OLDS — As they get ready to once again host their annual Football Day in Olds, the Olds Amateur Football Association (OAFA) is dealing with a pleasant surprise – a huge upsurge in players.
“Numbers look phenomenal this year. We have 33 Bulldogs and 32 Huskies this year,” Dennis Yurchevich, head coach of the Olds Huskies and Bulldogs said during an interview.
He said that’s about 10 more kids on each team than they’ve previously had. Kids from as far away as Carstairs have joined the program.
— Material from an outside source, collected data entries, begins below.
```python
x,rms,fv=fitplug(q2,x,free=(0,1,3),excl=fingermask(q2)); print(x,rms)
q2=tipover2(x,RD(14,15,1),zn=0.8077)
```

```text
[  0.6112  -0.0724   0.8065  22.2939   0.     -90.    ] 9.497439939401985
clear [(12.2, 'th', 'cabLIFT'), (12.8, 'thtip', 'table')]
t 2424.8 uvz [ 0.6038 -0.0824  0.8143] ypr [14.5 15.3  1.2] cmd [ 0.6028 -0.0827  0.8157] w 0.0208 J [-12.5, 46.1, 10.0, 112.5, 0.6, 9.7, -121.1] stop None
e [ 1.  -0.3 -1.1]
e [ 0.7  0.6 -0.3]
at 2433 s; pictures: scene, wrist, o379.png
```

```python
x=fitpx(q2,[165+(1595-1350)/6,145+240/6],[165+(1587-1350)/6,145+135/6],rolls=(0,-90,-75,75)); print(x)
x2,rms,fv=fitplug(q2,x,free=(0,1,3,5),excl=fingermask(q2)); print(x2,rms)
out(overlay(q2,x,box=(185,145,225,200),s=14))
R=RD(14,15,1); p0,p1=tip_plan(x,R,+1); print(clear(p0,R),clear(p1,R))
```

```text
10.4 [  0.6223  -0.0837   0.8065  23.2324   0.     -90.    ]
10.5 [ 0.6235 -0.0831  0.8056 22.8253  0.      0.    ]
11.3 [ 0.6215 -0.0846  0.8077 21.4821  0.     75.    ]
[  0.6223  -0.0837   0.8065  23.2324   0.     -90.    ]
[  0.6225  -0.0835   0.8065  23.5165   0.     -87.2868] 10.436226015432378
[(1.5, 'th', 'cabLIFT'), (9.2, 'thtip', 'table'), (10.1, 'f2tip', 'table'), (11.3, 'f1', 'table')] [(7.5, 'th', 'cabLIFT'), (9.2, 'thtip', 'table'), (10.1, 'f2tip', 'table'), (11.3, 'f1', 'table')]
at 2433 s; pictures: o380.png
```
The Huskies play peewee-level football, for kids age 10 to 12 while kids playing for the Bantam Bulldogs range in age from 13 to 15, as long as the older ones are still in Grade 9.
Both teams open their season on Sept. 10.
Football Day in Olds is an annual tradition. This year’s edition will be played on Sept. 17 at the Normie Kwong football field adjacent to École Olds High School, starting at 10 a.m.
The Huskies will host the Rocky Mountain House Junior Rebels and the Bulldogs will host to Hanna.
Yurchevich believes the surge in enrolment in the OMFA is a result of changes the association made to its program.
He said for several seasons, both teams had a tough time finding and maintaining players. They “struggled to win games and be competitive.”
"Word has really gotten around that football is starting to grow in town and we have a lot of new kids this year that are very excited to come out,” he said.
“Now that we have turned over a new leaf within our association, we are having players turn out in record numbers,” he wrote in an email.
“In fact, we closed our registration two weeks early this year because our teams were full and we were running out of equipment; not bad problems to have.
“We are now both very competitive teams. Last season, the Huskies fell in the league championship game and the Bulldogs’ season ended in the league semi-final.”
To celebrate the new direction they're headed in, the association rebranded its logo and the logos of both its teams.
Yurchevich said the previous logo for the Bulldogs was “a very cartoonish-style side profile of bulldog.
“This one now is a much nicer looking bulldog and there is a football in the backdrop and it says ‘Olds Bulldogs’ on it.”
He said the former Huskies logo was a side profile – almost a silhouette – of a Husky.
Yurchevich said the new Huskies logo is “a front-facing, more aggressive, more realistic-looking Husky with a football in the backdrop and ‘Olds Huskies’ below it.”
The association’s old logo was the OAFA acronym in the shape of a football. The new one combines the logos of its two teams.
Yurchevich said all the logos were designed by a Didsbury firm which will also be providing team apparel.
There is one change that hasn’t been positive.
There are no girls enrolled on either team.
Yurchevich said normally the team has at least one girl per team. And in 2017, they hit a high point of five girls on the Huskies.
He’s not sure why no girls tried out this year.